Sergeant Jackrum stood up in the cart. ‘Private Carborundum!’

‘Yes, sergeant?’ rumbled the troll.

‘To the front!’

That helped. The stream still flowed, but at least the crowds parted some distance further ahead and gave the squad a wide berth. No one wants to barge up against even a slow-moving troll.

But faces stared as the people hurried by. An old lady darted out for a moment, pressed a loaf of stale bread into Tonker’s hands, and said, ‘You poor boys!’ before being swept away in the throng.

‘What’s this all about, sarge?’ said Maladict. ‘These look like refugees!’

‘Talk like that spreads Alarm and Despondency!’ shouted Corporal Strappi.

‘Oh, you mean they’re just people getting away early for the holidays to avoid the rush?’ said Maladict. ‘Sorry, I got confused. It must be that woman carrying a whole haystack we just passed.’

‘D’you know what can happen to you for cheeking a superior officer?’ screamed Strappi.

‘No! Tell me, is it worse than whatever it is these people are running away from?’

‘You signed up, Mr Bloodsucker! You obey orders!’

‘Right! But I don’t remember anyone ordering me not to think!’

‘Enough of that!’ snapped Jackrum. ‘Less shouting down there! Move on! Carborundum, you give people a push if they don’t make way, y’hear?’

They moved on. After a while the press of people abated a little, so that what had been a torrent became a trickle. Occasionally there would be a family group, or just one hurrying woman, burdened with bags. One old man was struggling with a wheelbarrow full of turnips. They’re even taking the crops out of the fields, Polly noted. And everyone moved at a kind of half-run, as if things would be a little better when they’d caught up with the mass of people ahead. Or merely passed the squad, perhaps.

They made way for an old woman bent double under the weight of a black and white pig. And then there was just the road, rutted and muddy. An afternoon mist was rising from the fields on either side, quiet and clammy. After the noise of the refugees, the silence of the low countryside was suddenly oppressive. The only sound was the trudge and splash of the recruits’ boots.

‘Permission to speak, sarge?’ said Polly.

‘Yes, private?’ said Jackrum.

‘How far is it to Plotz?’

‘You don’t have to tell ‘em, sarge!’ said Strappi.
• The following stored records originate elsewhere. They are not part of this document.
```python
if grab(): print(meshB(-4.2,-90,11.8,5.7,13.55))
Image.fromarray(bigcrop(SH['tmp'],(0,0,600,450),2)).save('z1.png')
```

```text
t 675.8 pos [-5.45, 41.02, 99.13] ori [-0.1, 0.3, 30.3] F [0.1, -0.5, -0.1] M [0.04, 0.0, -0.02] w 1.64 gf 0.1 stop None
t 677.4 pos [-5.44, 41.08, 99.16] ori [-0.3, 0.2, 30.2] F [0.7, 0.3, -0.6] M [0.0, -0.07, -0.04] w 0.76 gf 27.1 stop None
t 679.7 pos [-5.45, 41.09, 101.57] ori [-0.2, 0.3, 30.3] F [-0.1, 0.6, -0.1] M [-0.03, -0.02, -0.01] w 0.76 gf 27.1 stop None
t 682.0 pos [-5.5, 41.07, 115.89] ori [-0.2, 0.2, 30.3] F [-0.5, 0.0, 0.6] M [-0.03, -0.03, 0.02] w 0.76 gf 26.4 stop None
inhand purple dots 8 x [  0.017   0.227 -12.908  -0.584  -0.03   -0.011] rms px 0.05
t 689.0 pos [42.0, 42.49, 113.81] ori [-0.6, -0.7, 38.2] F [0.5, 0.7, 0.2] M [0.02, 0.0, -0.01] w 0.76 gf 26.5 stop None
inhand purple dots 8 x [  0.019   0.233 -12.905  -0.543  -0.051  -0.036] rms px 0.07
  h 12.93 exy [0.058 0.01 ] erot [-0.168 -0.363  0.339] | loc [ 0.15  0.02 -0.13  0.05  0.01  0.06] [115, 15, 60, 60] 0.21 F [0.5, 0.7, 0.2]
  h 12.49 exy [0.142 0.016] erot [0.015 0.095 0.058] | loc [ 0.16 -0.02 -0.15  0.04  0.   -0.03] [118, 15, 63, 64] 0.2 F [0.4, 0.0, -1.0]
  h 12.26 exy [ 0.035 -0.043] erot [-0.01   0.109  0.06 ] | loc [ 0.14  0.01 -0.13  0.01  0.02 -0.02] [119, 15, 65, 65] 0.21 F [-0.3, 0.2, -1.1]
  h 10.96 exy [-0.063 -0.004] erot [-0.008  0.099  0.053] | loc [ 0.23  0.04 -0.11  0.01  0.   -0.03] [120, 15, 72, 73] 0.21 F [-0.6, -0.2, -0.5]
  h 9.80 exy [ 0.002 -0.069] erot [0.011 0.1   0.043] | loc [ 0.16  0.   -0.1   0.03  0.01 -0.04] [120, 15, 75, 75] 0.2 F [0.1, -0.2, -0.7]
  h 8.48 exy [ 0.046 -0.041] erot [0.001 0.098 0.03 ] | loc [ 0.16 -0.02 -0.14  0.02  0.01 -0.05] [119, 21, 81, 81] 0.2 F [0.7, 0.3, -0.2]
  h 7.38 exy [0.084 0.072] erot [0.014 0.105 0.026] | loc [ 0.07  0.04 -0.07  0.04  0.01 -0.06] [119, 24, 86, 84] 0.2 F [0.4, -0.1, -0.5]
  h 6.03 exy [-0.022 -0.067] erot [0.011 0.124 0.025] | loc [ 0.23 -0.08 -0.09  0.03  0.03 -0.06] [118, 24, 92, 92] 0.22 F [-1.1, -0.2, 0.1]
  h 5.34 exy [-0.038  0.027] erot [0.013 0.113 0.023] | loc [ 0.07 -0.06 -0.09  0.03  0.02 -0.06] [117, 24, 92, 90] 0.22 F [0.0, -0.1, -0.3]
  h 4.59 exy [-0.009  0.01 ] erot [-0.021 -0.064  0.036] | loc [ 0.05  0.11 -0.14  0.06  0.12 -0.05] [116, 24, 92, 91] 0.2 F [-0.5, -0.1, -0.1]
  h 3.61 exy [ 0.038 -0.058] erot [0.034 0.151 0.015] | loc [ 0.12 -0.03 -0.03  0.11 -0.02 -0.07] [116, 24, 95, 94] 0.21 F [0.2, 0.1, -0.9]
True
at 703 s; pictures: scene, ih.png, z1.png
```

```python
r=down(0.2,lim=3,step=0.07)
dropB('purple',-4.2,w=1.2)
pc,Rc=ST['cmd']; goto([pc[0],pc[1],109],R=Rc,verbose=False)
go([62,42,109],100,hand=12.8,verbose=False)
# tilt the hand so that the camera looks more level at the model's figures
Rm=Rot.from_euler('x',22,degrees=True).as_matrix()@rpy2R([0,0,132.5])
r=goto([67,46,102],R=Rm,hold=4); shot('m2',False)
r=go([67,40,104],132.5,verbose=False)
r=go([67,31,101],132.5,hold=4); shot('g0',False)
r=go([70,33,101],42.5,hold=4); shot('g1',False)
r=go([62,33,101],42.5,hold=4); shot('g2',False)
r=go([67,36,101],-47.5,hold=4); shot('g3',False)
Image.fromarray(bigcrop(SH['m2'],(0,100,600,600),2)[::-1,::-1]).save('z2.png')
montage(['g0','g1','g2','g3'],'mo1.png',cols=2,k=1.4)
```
‘About five miles,’ said Sergeant Jackrum. ‘You’ll get your uniforms and weapons at the depot there.’

‘That’s a milit’ry secret, sarge,’ Strappi whined.

‘We could shut our eyes so’s we don’t see what we’re wearing, how about that?’ said Maladict.

‘Stop that, Private Maladict,’ said Jackrum. ‘Just keep moving, and guard that tongue.’

They plodded on. The road grew muddier. A breeze sprang up, but instead of carrying the mist away it merely streamed it across the damp fields in twisty, clammy, unpleasant shapes.

The sun became an orange ball.

Polly saw something large and white flutter across the field, blown by the wind. At first she thought it was a migratory lesser egret that had left things a little late, but it was clearly being blown by the wind. It flopped down once or twice and then, as a gust caught it, blew across the road and wrapped itself across Corporal Strappi’s face.

He screamed. Lofty grabbed at the fluttering thing, which was damp. It tore in his— her hands, and most of it dropped away from the struggling corporal.

‘It’s just a bit of paper,’ she said.

Strappi flailed at it. ‘I knew that,’ he said. ‘I never asked you!’

Polly picked up one of the torn scraps. The paper was thin, and stained with mud, although she recognized the word Ankh-Morpork. The godawful city. And the genius of Strappi was that anything he was against automatically sounded attractive.